The Court finds that further detail in the content of the notice is not required in order to comply with Rule 5 of the Civil Rules of the United States District Courts for the Southern and Eastern Districts of New York. The parties to the settling actions have an interest in receiving notice of the total sum of the requested attorneys’ fees, but it is not material under the circumstances of these cases to describe further how the fee will be allocated among the participating lawyers.

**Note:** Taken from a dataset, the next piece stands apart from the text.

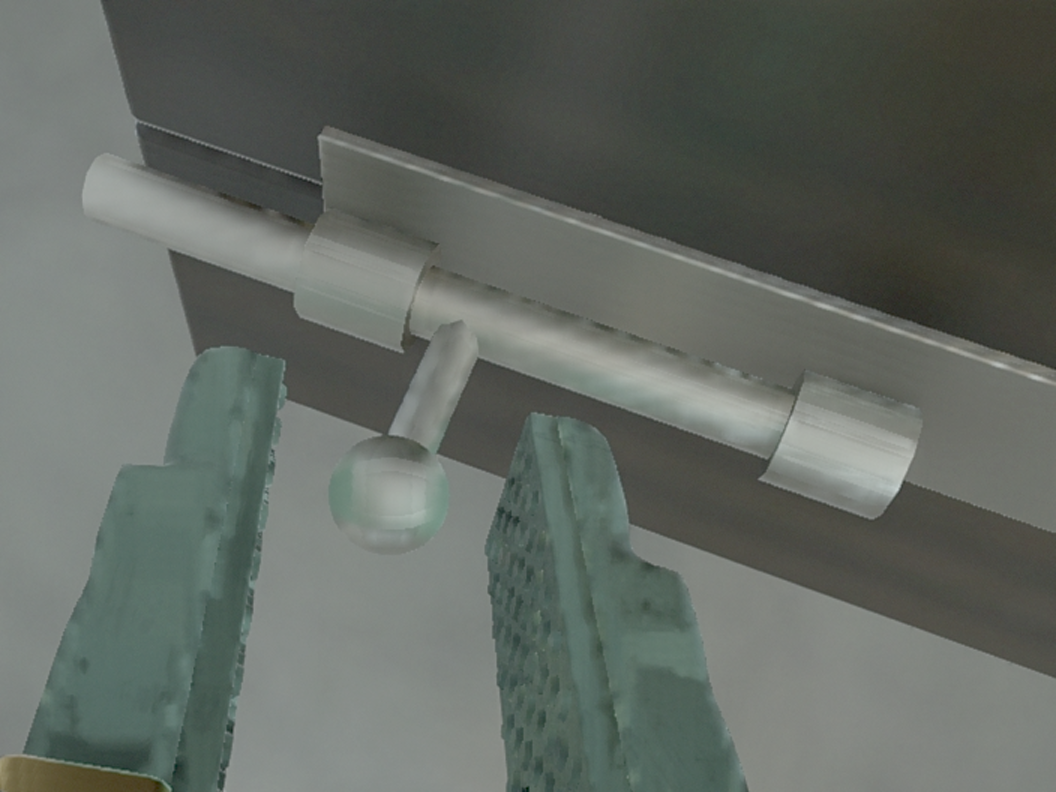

All of the foregoing is without prejudice to the findings the Court will make after conducting the fairness hearing, at which time all objections or arguments in opposition to the proposed settlements will be heard and considered and proponents must discharge their burden to prove that the proposed settlement agreements are fair and reasonable.

So Ordered.

. See Manual for Complex Litigation, § 1.46 at 60 (5th ed. 1982) ("There is some doubt that this practice is authorized by Rule 23 as amended, even if one concedes that the courts are expected to develop new methods of employing the amended Rule 23").

. See e.g., Weinberger v. Kendrick, 698 F.2d 61 (2d Cir.1982), cert. denied, — U.S. -, 104 S.Ct. 77, 78 L.Ed.2d 89 (1984); Plummer v. Chemical Bank, 668 F.2d 654 (2d Cir.1982); In re Beef Industry Antitrust Litigation, 607 F.2d 167 (5th Cir.1979), cert. denied, 425 U.S. 905, 101 S.Ct. 3029, 69 L.Ed.2d 405 (1981); Girsh v. Jepson, 521 F.2d 153 (3rd Cir.1975); Grunin v. International House of Pancakes, 513 F.2d 114 (8th Cir.), cert. denied, 423 U.S. 864, 96 S.Ct. 124, 46 L.Ed.2d 93 (1975); City of Detroit v. Grinnell, 495 F.2d 448 (2d Cir.1974); Brucker v. Thyssen-Bronemisza Europe N. V., 424 F.Supp. 679 (S.D. N.Y.1976), aff’d, 559 F.2d 1202 (2d Cir.1977); Voege v. Ackerman, 67 F.R.D. 432 (S.D.N.Y. 1975); West Virginia v. Chas. Pfizer & Co., 314 F.Supp. 710 (S.D.N.Y.1970), aff’d, 440 F.2d 1079 (2d Cir.), cert. denied, 404 U.S. 871, 92 S.Ct. 81, 30 L.Ed.2d 115 (1971); see also, In re Armored Car Antitrust Litigation, 472 F.Supp. 1357, 1364, n. 5 (N.D.Ga.1979) ("The Manual’s recommendation has, it appears, been more honored by breach than by compliance”), modified and remanded on other grounds, 645 F.2d 488 (5th Cir.1981).

. Plaintiffs steering committee has informed the Court that its investigation had demonstrated many SPDA holders are at or near retirement age. Accordingly, a proposed settlement that offers an early resolution to this contest may be of greater benefit.

. Of passing interest in any discussion of the need for discovery is the fact that the settlement negotiations have been conducted concurrently with the development of rehabilitation plans by court appointed rehabilitators in Indiana and Arkansas. The Indiana and Arkansas courts held public hearings in January, 1984. They approved rehabilitation plans by orders entered on March 23, 1984 and April 2, 1984 in Arkansas and by an order entered on May 23, 1984 in Indiana. All SPDA holders received information concerning the rehabilitation plans and the various options available under them in June, 1984.